Le financement doit être approuvé à la fois par Aveos et par le tribunal, ajoute le communiqué.

Air Canada est le plus important client d'Aveos, représentant environ 90 pour cent de ses activités d'entretien.

Aveos a présentement trois gros porteurs d'Air Canada en réparation à ses installations de Montréal et Vancouver.

Un avocat d'Air Canada était venu affirmer devant le tribunal que le défaut de compléter ces réparations d'ici deux semaines pourrait se traduire par de nombreuses annulations de vols.

Or, dans les heures précédentes, Air Canada avait publié un communiqué soutenant exactement le contraire.

«Air Canada a un plan de contingence lui permettant d'assurer la continuité de ces travaux, lesquels continueront d'être exécutés conformément à toutes les exigences légales et réglementaires, écrivait-on. Si Aveos n'est pas en mesure d'assurer les services prévus, Air Canada est prête à prendre des dispositions avec différents fournisseurs principalement installés au Canada et aux États-Unis et avec lesquels elle entretient des relations depuis longtemps.»

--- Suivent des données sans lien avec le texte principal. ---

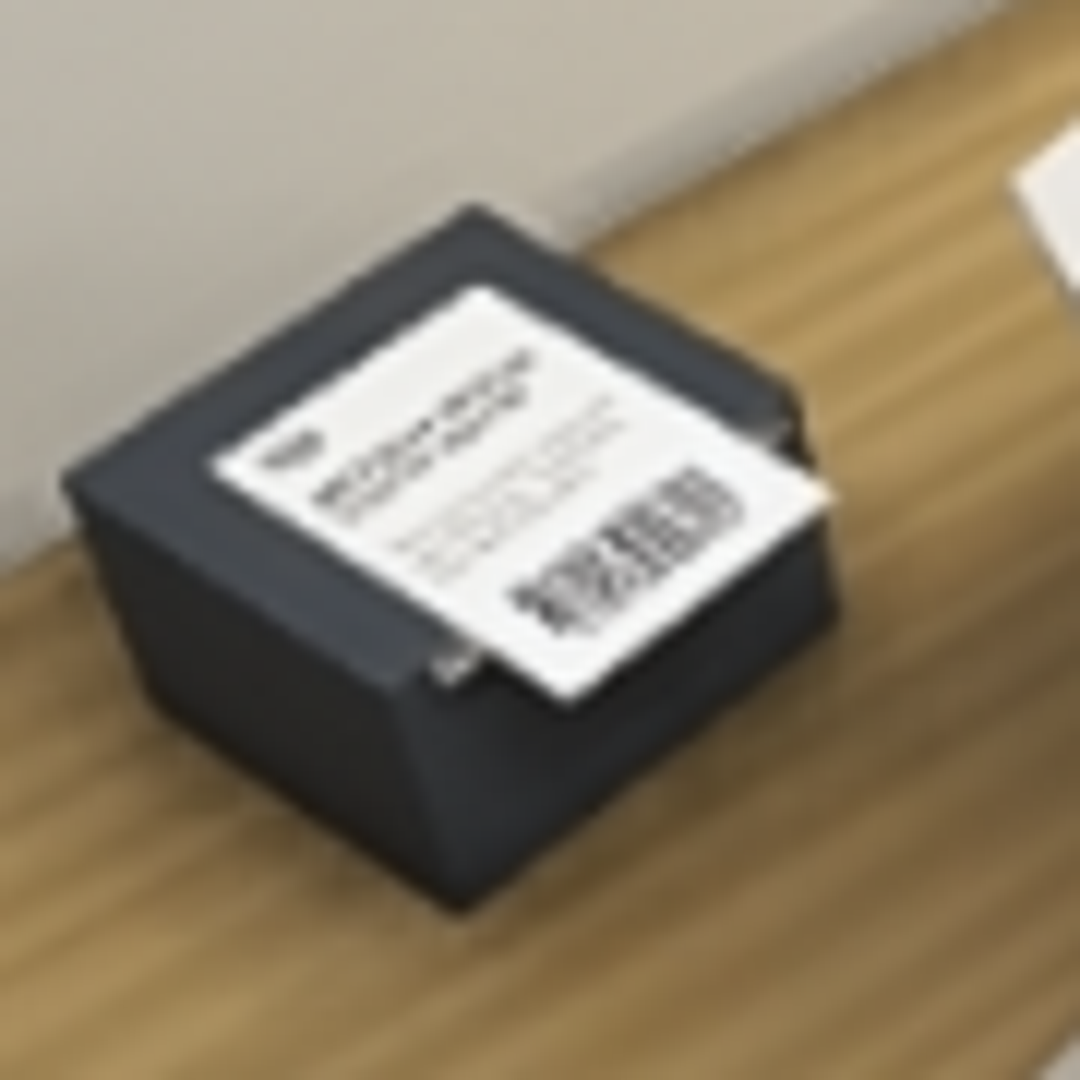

Le transporteur précisait que ces événements, qu'il qualifiait de «décevants», n'avaient aucune incidence sur ses activités quotidiennes d'entretien, qui sont toujours effectuées par ses propres 2300 employés de maintenance.

Dans ce même communiqué, Air Canada se dégageait de toute responsabilité face à Aveos, rappelant qu'il avait vendu sa division des services techniques en 2004 et que celle-ci a été revendue en 2007 à un consortium d'investisseurs privés et que sa main-d'oeuvre est indépendante de celle d'Air Canada et régie par une convention collective distincte.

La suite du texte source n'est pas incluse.